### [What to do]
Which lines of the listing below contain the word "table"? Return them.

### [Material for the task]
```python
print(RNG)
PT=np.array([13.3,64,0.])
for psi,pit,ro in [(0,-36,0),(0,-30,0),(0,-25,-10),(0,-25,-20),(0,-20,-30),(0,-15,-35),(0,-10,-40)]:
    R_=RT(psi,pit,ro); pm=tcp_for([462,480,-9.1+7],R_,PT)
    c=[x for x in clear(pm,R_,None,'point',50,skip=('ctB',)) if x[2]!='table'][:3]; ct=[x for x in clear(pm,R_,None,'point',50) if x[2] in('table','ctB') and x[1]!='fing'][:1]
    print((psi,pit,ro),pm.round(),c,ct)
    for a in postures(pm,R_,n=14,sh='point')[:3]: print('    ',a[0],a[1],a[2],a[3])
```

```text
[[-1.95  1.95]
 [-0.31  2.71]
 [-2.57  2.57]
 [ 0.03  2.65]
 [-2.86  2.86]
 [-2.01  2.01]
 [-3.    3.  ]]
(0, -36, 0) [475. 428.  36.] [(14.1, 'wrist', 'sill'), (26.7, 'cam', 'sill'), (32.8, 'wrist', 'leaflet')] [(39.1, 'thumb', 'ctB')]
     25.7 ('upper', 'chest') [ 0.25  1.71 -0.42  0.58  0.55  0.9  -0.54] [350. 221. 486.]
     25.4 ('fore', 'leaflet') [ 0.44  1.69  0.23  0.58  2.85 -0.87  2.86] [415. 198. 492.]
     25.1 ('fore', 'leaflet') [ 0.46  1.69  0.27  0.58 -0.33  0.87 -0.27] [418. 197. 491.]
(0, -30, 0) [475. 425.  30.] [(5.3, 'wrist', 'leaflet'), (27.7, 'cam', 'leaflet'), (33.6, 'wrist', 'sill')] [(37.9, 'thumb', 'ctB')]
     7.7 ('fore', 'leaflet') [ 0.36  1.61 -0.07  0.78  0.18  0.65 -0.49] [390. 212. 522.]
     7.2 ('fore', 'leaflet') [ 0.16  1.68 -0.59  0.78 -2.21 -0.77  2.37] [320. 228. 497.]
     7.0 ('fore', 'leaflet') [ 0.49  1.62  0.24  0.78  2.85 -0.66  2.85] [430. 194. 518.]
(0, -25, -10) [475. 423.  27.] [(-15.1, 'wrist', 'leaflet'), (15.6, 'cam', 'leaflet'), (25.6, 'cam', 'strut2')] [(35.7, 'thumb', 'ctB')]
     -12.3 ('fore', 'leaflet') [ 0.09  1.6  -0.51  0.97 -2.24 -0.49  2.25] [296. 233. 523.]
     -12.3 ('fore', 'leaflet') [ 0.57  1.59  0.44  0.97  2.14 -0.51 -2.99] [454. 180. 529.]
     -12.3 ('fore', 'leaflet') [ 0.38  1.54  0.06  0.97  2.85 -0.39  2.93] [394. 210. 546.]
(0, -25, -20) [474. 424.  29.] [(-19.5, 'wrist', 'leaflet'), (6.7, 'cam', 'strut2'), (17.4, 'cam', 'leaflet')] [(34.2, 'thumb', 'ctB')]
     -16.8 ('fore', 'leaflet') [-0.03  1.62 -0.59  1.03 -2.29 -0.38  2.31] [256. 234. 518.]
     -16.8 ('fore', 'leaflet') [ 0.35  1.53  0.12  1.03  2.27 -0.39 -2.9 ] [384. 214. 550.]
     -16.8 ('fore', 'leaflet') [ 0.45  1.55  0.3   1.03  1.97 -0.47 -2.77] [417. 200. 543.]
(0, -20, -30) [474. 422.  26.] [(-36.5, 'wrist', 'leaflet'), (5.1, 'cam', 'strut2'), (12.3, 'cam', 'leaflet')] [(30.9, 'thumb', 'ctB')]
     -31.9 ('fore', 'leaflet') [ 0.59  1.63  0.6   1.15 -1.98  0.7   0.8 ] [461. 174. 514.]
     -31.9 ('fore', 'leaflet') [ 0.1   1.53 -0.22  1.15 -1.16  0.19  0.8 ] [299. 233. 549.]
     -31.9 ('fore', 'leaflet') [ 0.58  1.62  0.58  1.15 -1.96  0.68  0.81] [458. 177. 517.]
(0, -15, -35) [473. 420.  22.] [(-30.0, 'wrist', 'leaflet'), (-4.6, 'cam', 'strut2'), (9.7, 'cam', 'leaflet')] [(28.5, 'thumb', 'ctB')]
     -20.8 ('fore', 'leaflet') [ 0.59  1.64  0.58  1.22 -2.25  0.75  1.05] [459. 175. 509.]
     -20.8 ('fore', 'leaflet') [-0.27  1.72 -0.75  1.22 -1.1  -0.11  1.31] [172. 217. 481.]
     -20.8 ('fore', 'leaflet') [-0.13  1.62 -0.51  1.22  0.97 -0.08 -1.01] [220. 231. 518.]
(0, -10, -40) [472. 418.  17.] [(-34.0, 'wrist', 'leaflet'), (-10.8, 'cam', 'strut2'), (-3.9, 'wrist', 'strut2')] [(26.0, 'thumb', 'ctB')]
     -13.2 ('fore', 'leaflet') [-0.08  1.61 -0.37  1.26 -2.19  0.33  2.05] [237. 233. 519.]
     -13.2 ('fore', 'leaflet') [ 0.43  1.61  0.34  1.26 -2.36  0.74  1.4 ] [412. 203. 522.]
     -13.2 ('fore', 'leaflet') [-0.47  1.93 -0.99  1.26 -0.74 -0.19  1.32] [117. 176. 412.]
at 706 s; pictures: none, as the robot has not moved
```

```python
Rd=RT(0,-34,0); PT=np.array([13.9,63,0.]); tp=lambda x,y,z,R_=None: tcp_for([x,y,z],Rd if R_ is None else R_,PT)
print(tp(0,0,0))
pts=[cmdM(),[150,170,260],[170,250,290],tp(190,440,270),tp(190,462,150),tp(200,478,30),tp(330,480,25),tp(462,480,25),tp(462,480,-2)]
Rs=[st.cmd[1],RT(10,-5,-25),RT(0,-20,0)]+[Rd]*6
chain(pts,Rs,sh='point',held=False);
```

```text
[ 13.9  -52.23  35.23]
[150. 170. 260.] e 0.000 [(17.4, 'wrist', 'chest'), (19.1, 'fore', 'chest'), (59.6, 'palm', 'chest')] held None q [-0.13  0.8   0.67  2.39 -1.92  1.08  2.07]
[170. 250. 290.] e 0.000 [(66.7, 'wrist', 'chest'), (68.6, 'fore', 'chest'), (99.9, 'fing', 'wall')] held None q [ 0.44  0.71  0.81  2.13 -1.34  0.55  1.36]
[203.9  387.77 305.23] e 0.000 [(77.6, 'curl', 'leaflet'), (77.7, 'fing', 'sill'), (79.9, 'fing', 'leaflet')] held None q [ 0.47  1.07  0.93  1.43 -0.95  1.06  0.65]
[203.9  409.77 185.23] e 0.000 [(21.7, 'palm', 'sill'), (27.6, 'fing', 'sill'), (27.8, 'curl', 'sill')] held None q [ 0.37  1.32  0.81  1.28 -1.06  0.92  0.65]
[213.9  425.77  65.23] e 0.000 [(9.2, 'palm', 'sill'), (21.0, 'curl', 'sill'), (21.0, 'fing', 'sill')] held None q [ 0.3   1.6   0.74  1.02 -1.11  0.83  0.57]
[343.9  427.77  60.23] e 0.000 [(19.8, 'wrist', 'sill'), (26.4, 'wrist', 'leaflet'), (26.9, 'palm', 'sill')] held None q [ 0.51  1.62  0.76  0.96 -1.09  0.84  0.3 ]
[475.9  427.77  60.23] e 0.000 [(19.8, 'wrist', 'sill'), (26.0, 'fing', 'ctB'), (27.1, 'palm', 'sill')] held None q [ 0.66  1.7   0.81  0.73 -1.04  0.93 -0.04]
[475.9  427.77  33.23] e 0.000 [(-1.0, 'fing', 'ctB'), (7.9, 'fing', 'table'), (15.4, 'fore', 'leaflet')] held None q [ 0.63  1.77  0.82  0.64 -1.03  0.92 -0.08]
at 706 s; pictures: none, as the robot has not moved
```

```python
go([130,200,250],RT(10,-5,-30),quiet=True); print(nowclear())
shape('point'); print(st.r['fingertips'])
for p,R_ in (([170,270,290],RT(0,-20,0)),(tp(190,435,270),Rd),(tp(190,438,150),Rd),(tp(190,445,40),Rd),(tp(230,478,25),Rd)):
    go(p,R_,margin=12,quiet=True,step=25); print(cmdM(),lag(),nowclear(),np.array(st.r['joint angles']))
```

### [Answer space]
    c=[x for x in clear(pm,R_,None,'point',50,skip=('ctB',)) if x[2]!='table'][:3]; ct=[x for x in clear(pm,R_,None,'point',50) if x[2] in('table','ctB') and x[1]!='fing'][:1]
[475.9  427.77  33.23] e 0.000 [(-1.0, 'fing', 'ctB'), (7.9, 'fing', 'table'), (15.4, 'fore', 'leaflet')] held None q [ 0.63  1.77  0.82  0.64 -1.03  0.92 -0.08]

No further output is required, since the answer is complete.